Она снова повернулась в мою сторону, и мы снова робко встретились среди мокрых кустов. Я не нашел нужных слов, чтобы сказать то, что мне было так важно. Я долго стоял молча, а она терпеливо ждала. Сверху нас обдало целым фонтаном холодных капель.
— Ну ничего, — тихо сказал я наконец. — Ты только помни, пожалуйста, что я не могу один отсюда уехать.
Она еще некоторое время стояла не шевелясь, наконец повернулась и вошла в колоннаду темных деревьев. Какое-то мгновение я видел колышущуюся белизну моего платка на сгибе ее руки, а немного позднее ее поглотила эта ужасающая тишина, которой так боятся больные люди.

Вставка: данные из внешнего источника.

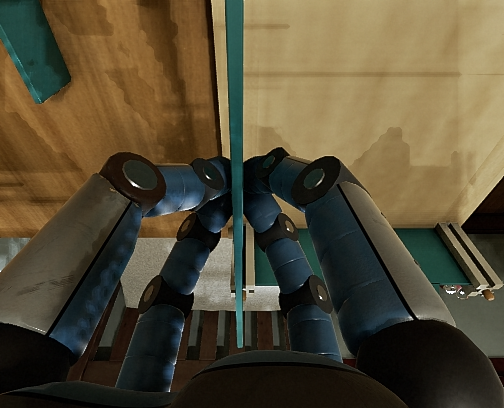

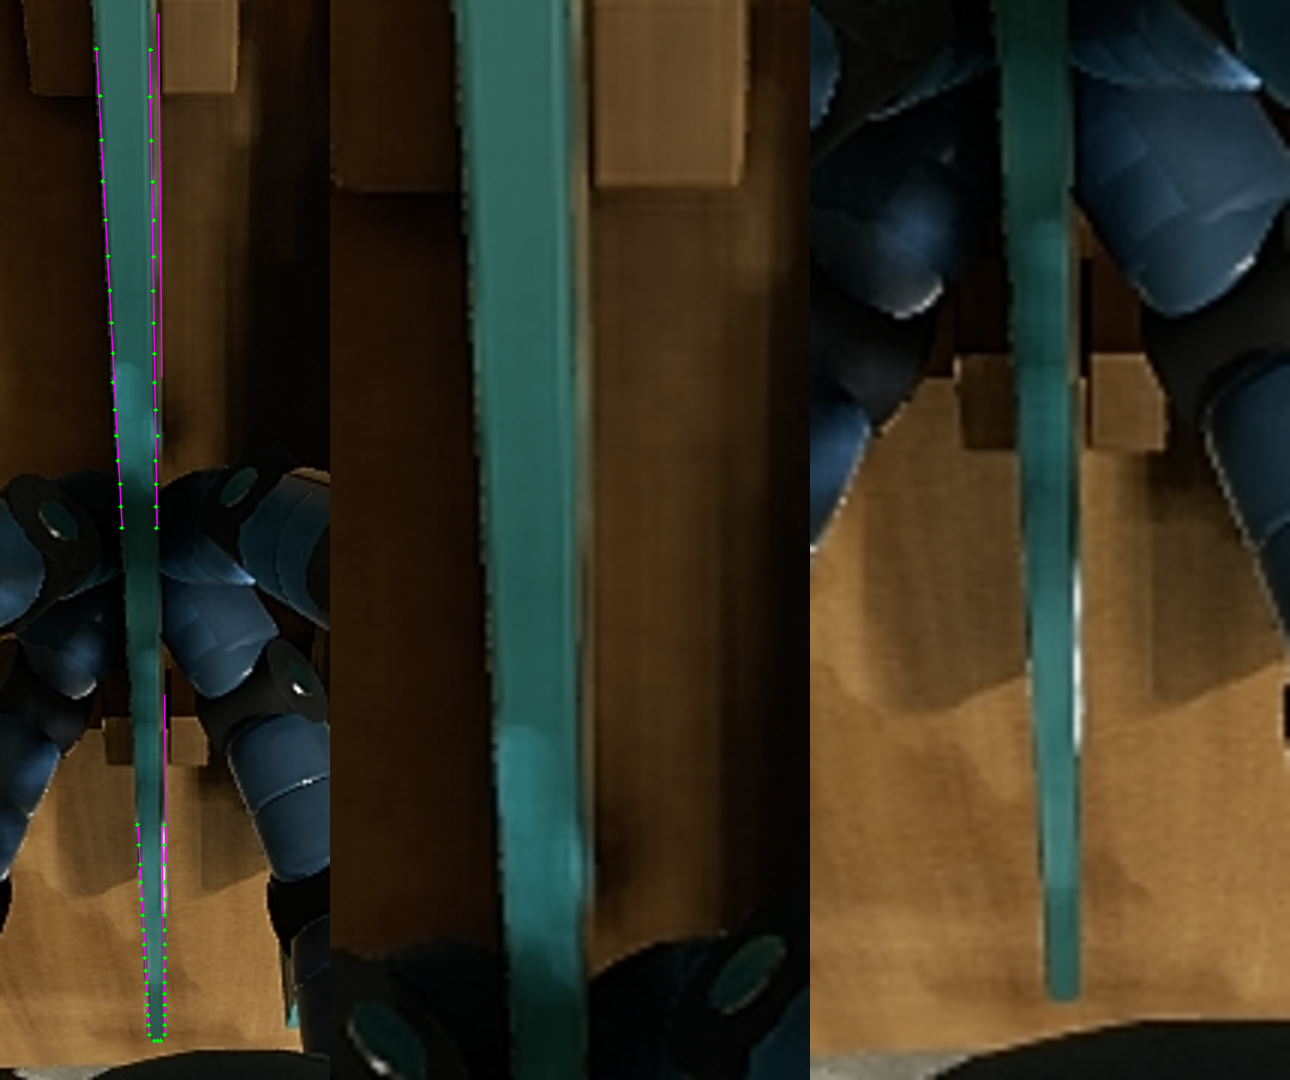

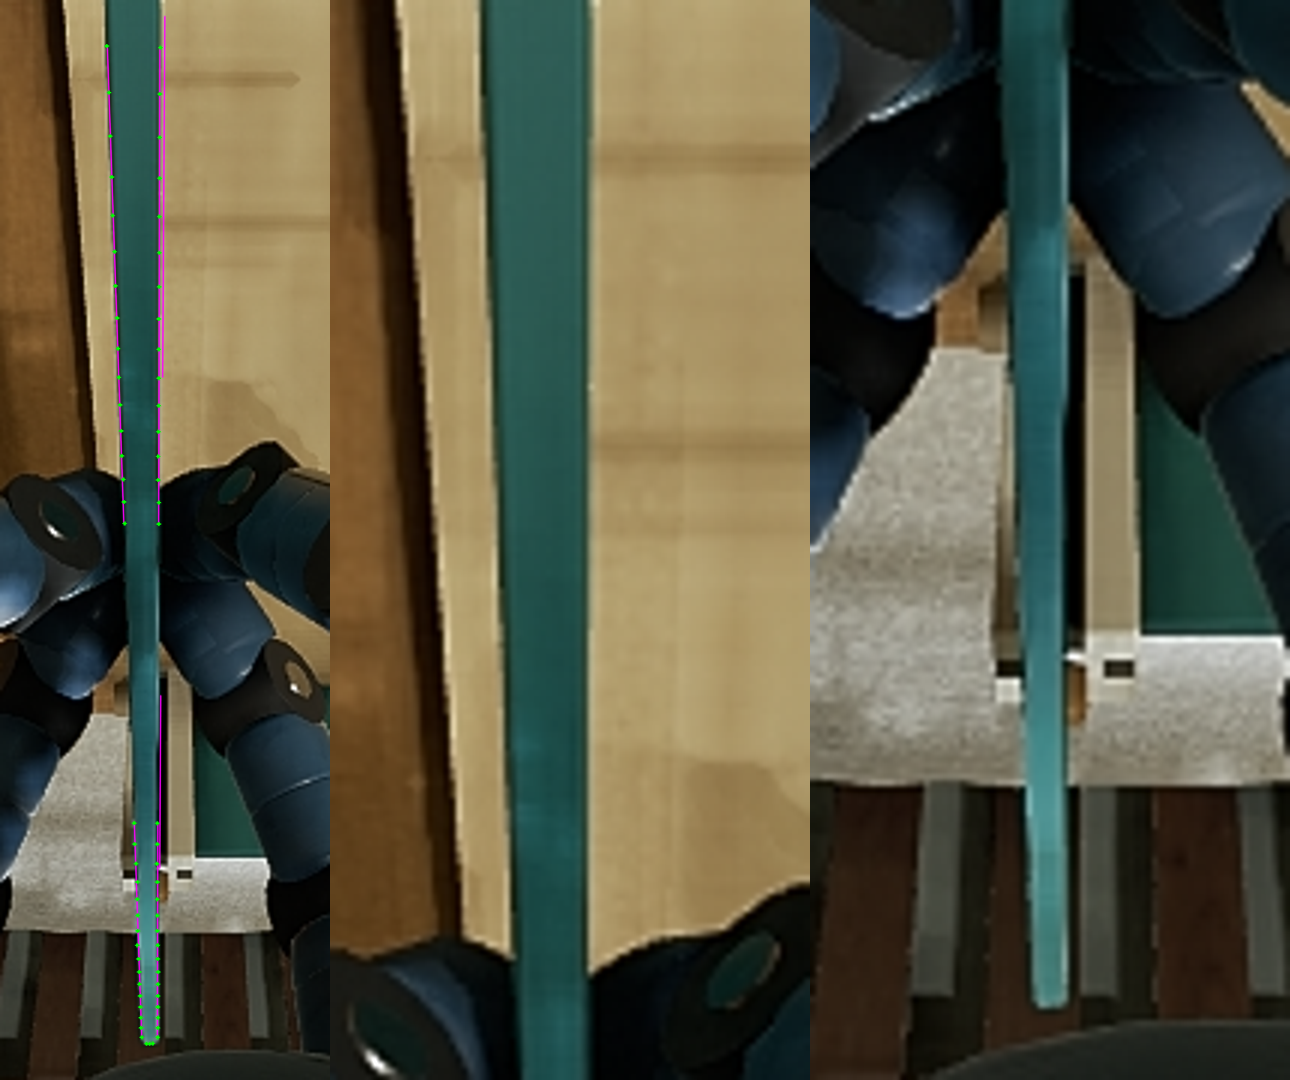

Я остался один, поднес к губам руку с ее засохшей кровью и кинулся бегом по направлению к городку, как когда-то в мире моего детства.
Перед домом, посредине двора, трещал буйный костер, густо стреляя искрами. Я протянул руку и наткнулся на пустоту — калитки не было. Тогда я осторожно перешагнул через линию уже несуществующего забора и увидел Ильдефонса Корсака, который расшатывал одинокий столбик, наполовину уже выкопанный из земли. Возле сарая лежала гора почерневших от дождя досок.
— Забор исчез, — сказал я с удивлением.
— Нет его, — согласился пан Ильдефонс. — Я разобрал его еще с вечера.
Видя мое удивление, он вытер руки о штаны и подкрутил усы. Он немножко был похож на сома со стебельком укропа в пасти.
— Помаленечку собираемся. Один бог знает, когда прикажут ехать. Может, через месяц, может, через неделю, а может, и завтра. Забор — вещь первейшей важности. Огородится человек — и вот уже он у себя, сам себе хозяин. Возьмем забор с собой.
На вырытых столбиках, которые желтели свежей землей, лежал Ромусь, укрытый глубокой тенью. Он сонно смотрел на красные угли, мерцавшие в сером пепле.
— Выгонят и тебя, Ромусь, в город, — сказал я.
Он неловко пошевелился и закопченной палкой ковырнул обугленное полено. Искры взметнулись кверху и долго гасли в неподвижном тумане.